The last time she talked in the immediate terms about buying a house was in 2021, when the sale she was working on fell though and she was unemployed so it was a "when I'm back in a position to look I'll start looking again." Since then I've occasionally asked her how she's doing on the house buying front and she's been like "oh I'm getting there financially" but hasn't mentioned anything concrete.
She didn't tell us she was looking at places. She didn't tell us she had put in an offer. She told us when the offer was finalised. A week AFTER she emailed the letting agent about getting out of her part of the lease. And, it increasingly feels like, only because the letting agent's response was that we had to agree to change the lease.
The letting agent's response (which our housemate obviously didn't copy us into; we had to follow up separately and they copied us into the email chain) also includes that when we change the lease, they're empowered to change the rent, quote, "no cap". Rent was already going up in January - there's no possibility of Sam and I paying her share of the rent.
The really fucking upsetting thing is we're not strangers. This isn't a casual "housemate we found on flatshare" thing. She and Sam have lived together literally their entire adult lives. Me and her have known each other well over a decade. I lived in her and Sam's flat when I was homeless. We were the first people she came out to as trans. We're not super close but I thought we were fucking friends. And she's literally gone out of her way to not talk to us about this for what must have been months while the sale completed - which means she's lied to my face at least once cause I've asked her about her finances in that time (cause she's in a job she hates that she only took to get the house money, so it's like. when we've been commiserating about work stuff I'm often asking 'are you almost free?'). she literally went out of her way to talk to the letting agents before talking to us about putting us in a situation where we could lose our fucking home.

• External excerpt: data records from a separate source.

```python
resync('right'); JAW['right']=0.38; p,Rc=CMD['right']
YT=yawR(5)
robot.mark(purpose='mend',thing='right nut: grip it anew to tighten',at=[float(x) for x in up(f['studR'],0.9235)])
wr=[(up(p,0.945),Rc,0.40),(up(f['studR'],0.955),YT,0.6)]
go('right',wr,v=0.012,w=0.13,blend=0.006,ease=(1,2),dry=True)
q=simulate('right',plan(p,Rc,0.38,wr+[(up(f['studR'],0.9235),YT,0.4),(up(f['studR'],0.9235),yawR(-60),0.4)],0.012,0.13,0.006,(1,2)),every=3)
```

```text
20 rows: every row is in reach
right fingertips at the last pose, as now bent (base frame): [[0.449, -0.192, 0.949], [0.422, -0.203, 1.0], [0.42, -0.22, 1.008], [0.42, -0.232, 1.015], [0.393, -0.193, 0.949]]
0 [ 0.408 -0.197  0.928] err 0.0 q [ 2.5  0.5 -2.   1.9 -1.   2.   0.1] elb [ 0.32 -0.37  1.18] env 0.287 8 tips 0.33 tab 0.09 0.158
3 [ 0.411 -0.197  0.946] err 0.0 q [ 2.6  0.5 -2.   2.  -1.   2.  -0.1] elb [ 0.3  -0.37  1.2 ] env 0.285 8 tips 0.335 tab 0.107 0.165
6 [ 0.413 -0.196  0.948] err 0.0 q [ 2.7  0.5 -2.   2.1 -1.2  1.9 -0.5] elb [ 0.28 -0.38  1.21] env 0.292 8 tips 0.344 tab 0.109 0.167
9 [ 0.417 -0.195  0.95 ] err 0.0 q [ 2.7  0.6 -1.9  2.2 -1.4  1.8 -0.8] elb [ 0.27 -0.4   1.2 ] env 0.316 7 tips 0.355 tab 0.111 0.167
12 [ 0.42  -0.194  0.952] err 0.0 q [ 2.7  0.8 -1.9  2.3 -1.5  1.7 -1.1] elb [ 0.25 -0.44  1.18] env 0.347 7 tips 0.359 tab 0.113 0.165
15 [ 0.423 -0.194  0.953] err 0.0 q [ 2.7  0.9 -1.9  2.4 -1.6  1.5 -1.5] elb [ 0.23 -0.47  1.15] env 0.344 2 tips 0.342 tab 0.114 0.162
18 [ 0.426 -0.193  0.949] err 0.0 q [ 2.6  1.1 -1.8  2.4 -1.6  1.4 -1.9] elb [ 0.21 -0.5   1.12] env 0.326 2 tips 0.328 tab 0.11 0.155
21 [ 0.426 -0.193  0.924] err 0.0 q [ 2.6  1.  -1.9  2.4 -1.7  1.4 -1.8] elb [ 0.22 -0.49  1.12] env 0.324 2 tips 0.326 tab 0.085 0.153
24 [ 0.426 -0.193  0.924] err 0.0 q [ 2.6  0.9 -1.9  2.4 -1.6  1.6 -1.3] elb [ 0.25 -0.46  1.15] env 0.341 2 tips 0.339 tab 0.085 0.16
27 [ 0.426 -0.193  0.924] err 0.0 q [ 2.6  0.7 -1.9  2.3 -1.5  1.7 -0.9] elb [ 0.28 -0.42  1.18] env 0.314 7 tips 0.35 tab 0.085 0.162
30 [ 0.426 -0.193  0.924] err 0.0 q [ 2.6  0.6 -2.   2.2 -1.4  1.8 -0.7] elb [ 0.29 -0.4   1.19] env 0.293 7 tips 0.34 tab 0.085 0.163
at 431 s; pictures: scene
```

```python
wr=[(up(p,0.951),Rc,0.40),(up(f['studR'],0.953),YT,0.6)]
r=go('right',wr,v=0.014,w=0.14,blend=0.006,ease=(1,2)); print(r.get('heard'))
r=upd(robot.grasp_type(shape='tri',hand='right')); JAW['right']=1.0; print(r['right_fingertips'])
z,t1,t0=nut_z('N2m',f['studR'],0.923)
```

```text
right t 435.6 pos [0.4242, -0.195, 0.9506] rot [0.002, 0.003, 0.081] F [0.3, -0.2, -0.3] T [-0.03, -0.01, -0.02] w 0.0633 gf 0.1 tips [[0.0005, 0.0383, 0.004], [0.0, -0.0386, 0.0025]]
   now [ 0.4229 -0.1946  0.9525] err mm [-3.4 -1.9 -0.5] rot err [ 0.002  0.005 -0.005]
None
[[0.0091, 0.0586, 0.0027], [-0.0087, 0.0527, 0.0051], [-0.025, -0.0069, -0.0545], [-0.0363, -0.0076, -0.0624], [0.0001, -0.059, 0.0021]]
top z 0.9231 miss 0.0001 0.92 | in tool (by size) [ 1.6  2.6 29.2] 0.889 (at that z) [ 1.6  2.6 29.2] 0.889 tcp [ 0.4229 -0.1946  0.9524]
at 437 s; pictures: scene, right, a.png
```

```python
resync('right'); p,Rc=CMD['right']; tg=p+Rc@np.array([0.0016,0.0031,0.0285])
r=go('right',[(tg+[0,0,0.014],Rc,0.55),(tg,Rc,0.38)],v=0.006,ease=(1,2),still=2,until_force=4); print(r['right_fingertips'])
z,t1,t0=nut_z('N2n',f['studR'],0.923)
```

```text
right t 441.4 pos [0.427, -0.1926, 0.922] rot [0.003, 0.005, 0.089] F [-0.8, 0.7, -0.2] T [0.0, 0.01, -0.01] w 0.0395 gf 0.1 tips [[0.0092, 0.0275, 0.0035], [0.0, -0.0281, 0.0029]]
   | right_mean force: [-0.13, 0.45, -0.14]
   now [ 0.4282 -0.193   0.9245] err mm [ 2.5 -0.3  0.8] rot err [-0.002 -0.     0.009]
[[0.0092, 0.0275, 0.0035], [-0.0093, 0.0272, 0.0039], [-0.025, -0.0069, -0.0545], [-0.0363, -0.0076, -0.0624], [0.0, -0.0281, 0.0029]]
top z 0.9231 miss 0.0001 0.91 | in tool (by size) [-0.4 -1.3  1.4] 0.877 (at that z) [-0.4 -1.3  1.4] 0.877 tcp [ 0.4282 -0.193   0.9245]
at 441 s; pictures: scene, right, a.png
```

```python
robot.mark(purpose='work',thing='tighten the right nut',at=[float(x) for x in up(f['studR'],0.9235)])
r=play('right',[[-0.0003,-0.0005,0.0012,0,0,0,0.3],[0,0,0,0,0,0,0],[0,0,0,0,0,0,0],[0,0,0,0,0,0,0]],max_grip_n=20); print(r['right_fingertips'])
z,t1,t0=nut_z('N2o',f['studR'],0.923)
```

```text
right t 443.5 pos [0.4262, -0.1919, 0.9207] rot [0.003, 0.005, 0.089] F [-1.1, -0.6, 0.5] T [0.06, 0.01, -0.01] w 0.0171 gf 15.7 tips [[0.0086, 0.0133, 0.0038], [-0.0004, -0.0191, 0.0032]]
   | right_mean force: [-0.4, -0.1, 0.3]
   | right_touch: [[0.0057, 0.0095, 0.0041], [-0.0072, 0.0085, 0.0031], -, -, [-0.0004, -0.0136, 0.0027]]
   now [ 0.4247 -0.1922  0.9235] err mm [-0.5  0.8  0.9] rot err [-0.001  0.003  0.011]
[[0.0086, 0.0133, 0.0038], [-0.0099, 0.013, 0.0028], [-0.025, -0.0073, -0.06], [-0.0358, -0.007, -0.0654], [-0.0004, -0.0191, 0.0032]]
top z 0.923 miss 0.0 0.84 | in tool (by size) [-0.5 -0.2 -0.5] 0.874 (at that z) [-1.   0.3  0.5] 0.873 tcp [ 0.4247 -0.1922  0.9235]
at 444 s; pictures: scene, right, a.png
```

And she keeps. trying. to pretend nothing's happened. Every time I've seen her since then she's not mentioned anything or apologised or anything, she just keeps chatting away and offering hugs and fistbumps like nothing's happened. Like we're still fucking friends.
All it would take for us to still be friends and to be happy for her would have been one fucking sentence in the groupchat like "hey, just put an offer in on a house" or "I'm looking at properties, just so you know, that might happen in the next few months". Like nobody begrudges her for buying a house! It's very cool for her! She's 31 she's worked really hard to get the money I would love to be happy for her! Unfortunately she decided avoiding conflict is more important than giving the people she fucking LIVES WITH (who btw fronted her a month on the rent here while she was unemployed and agreed to take on a larger proportion of the move-in cost back in 2021, if we're still holding ourselves to shit we said 2.5 years ago), so no, you are not entitled to our friendship or to going back to normal.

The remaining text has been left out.